Peer Influence. PA participation in children and adolescents tended to be influenced by their social environments [3,75]. Greater levels of friends’ PA, especially MVPA, were associated with increased levels of objective PA in adolescents [54,56,79]. Friendships were more likely among adolescents who engaged in greater PA and who were similar to one another in body mass index (BMI) and PA participation [58,60], and significant similarities were found between reciprocal best friend dyads [69]. Additionally, best friend’s gender, perceived exercise barriers, and social support were significant correlates of PA in children and adolescents [59,69,82]. Adolescents with higher perceived social support from friends and social networks demonstrated higher levels of PA participation [5,77], and boys garnered greater social support than girls [52]. However, girls who perceived more peer support were more physically active than boys [62]. In addition, friends who supported and engaged with or watched were significantly and positively related to PA in children and adolescents [55].
School Influence. School PA promotion programing significantly increased students’ weekday and weekend MVPA [65]. Specifically, schools that hosted one to two sport meetings annually and provided accessible sport facilities were positively correlated with student PA participation [63,69]. Children and adolescents who participated in school sport teams reported higher PA participation than their counterparts [62]. Within the childhood group, preschoolers’ participation in organized sports was positively correlated with MVPA (on weekends) and total PA [76]. Lastly, after-school activity functioned as a means of gender socialization, which remained as a predictor of children’s PA [64]. Although teacher and coach influences have been considered a vital part of schools’ influence, there was limited evidence in the current literature [83].
Community Influence. Difficulty regarding the accessibility of community recreational facilities and concerns of neighborhood safety were negatively associated with children and adolescents’ PA participation. Instead, higher safety reported neighborhood was positively associated with spontaneous active play across genders [51,63]. The accessibility to public recreation facilities and the location were significantly associated with PA in girls [81]. Environmental opportunities were associated with change in PA in adolescents [79]. Neighborhood household income level was a significant predictor of both sports and PA and active free play [67]. Adolescents who lived in neighborhoods without sidewalks were 1.3 times more likely to be inactive than counterparts [63].
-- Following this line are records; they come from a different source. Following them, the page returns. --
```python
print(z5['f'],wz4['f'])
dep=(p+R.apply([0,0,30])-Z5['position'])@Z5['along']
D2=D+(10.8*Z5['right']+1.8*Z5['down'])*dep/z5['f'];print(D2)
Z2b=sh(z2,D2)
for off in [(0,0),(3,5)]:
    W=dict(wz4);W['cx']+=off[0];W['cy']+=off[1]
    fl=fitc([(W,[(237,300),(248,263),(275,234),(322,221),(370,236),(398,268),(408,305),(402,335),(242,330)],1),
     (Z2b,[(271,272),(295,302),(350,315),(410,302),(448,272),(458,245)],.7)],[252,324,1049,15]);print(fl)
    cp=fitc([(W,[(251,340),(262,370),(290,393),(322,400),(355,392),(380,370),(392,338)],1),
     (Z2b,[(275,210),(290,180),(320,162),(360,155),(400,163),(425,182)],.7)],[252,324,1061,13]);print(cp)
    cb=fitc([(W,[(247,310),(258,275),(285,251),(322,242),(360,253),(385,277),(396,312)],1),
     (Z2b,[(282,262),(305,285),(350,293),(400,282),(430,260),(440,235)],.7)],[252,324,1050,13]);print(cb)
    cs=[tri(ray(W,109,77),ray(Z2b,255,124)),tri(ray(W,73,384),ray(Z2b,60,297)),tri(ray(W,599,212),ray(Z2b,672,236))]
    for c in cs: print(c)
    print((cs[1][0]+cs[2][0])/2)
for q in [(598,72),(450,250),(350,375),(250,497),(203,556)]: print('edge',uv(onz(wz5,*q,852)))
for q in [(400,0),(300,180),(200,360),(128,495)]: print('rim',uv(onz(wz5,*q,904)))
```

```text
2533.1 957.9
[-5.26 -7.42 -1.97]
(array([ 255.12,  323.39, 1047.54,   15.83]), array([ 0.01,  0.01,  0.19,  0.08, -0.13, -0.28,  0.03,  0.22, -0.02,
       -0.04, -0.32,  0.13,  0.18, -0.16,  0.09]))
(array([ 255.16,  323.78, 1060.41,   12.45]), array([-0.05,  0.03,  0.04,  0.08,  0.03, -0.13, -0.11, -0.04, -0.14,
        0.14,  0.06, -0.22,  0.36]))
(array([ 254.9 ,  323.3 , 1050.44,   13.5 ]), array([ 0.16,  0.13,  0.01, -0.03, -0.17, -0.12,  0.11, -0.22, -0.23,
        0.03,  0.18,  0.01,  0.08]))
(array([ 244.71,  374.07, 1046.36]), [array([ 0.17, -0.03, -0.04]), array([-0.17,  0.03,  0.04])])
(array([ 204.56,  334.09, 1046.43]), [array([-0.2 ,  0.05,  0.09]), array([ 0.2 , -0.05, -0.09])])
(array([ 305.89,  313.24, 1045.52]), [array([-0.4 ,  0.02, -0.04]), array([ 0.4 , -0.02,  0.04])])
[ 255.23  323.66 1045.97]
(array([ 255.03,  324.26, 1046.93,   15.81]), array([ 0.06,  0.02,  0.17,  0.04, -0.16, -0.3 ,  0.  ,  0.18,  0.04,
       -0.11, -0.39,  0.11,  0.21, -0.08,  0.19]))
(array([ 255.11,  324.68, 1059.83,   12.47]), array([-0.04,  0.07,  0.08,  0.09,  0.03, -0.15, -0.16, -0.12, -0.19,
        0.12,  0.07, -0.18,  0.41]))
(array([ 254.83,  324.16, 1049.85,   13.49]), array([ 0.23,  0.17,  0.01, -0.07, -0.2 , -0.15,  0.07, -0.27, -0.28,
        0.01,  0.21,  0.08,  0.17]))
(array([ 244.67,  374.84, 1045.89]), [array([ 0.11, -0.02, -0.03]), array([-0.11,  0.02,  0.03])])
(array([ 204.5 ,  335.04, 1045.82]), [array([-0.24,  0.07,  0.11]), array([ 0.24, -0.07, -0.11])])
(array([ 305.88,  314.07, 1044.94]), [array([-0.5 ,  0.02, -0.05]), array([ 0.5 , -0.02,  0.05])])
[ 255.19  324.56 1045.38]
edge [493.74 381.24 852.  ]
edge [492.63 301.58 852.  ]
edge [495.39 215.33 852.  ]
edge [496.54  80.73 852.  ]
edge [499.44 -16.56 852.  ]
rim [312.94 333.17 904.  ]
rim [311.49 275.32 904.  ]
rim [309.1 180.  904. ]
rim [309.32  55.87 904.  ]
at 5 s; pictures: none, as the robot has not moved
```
3.1.3. Exo-, Macro-, and Chronosystems

Exo-, macro-, and chronosystem included influence factors of extended family, public policy, culture, and economy [19,23,26,84,85]. Three systems’ factors of policy, culture, and economy [7,38,39,59,64] and weather [7,72] were reviewed altogether because those systems were deep-rooted with each other in selected studies. Differences in the physical, socio-cultural, sport policy, economic environment, and gross domestic product (GDP) among countries were reported as significant predictors in adolescent PA [38,39,59]. Through a lens of culture [64,70], PA was greatly gendered under the Asia cultural context. Moreover, greater urbanization, higher adult PA, and higher average national household income were positively correlated with adolescent VPA [7]. Ambient temperature and rainfalls [72] had substantial effects on children’s daily step counts and should therefore be considered when comparing PA across different regions or seasons. Noteworthy, lower temperatures were associated with more MVPA in Europe [7].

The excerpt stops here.